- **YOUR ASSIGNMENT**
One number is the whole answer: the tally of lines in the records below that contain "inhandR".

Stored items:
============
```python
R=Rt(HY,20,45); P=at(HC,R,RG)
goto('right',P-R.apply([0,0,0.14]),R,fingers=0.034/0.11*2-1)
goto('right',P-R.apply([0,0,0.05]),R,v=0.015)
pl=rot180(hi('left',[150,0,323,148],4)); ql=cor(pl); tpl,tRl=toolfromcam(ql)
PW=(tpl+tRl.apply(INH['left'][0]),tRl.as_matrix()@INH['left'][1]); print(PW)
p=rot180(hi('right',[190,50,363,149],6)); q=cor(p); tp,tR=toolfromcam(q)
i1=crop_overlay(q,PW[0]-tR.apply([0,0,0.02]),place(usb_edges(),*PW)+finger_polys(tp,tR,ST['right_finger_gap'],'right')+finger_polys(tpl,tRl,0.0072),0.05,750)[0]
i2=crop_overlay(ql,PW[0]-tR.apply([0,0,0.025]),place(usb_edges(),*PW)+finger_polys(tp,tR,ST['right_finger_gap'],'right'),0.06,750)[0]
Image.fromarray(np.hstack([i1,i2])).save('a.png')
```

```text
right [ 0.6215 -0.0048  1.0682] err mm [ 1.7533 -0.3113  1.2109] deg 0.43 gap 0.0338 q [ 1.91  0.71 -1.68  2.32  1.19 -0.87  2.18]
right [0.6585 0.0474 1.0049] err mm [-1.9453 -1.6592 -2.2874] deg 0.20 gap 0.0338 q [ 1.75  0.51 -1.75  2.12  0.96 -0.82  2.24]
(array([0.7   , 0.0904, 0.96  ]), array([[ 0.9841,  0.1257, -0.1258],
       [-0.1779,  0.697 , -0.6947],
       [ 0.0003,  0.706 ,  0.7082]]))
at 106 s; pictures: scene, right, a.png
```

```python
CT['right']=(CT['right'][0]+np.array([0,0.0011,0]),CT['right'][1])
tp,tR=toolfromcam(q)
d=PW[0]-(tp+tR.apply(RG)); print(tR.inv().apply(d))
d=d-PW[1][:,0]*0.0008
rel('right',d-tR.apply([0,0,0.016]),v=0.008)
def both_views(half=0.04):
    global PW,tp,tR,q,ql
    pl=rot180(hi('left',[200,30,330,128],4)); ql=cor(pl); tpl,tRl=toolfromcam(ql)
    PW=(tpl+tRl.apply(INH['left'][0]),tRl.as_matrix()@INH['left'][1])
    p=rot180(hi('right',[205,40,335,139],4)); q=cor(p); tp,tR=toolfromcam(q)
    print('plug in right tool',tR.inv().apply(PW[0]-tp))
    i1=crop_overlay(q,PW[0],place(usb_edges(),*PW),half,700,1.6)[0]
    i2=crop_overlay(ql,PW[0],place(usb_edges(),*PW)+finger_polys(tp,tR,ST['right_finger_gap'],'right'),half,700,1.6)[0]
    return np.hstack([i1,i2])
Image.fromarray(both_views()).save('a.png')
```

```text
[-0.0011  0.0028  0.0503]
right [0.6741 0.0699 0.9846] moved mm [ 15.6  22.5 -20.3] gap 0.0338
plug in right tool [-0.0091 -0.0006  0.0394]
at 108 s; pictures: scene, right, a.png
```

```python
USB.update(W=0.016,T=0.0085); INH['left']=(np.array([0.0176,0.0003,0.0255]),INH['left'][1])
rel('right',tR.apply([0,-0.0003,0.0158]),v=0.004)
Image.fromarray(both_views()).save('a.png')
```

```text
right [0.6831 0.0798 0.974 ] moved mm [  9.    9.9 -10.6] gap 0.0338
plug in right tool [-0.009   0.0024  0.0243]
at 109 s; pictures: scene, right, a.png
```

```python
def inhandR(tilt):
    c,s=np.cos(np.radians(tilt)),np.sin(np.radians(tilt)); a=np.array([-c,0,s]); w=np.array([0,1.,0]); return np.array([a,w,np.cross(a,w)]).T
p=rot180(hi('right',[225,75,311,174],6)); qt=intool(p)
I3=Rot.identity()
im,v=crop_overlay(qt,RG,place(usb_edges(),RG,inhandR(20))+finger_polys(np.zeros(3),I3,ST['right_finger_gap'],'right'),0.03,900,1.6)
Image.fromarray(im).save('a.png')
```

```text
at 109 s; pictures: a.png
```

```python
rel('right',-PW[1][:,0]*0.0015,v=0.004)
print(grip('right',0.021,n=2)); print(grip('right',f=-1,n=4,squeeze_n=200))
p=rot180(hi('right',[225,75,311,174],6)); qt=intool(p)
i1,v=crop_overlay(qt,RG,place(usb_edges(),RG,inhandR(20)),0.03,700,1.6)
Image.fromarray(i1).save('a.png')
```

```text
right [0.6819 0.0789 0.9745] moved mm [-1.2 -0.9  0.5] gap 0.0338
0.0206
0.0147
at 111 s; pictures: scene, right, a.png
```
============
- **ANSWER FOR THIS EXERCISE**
3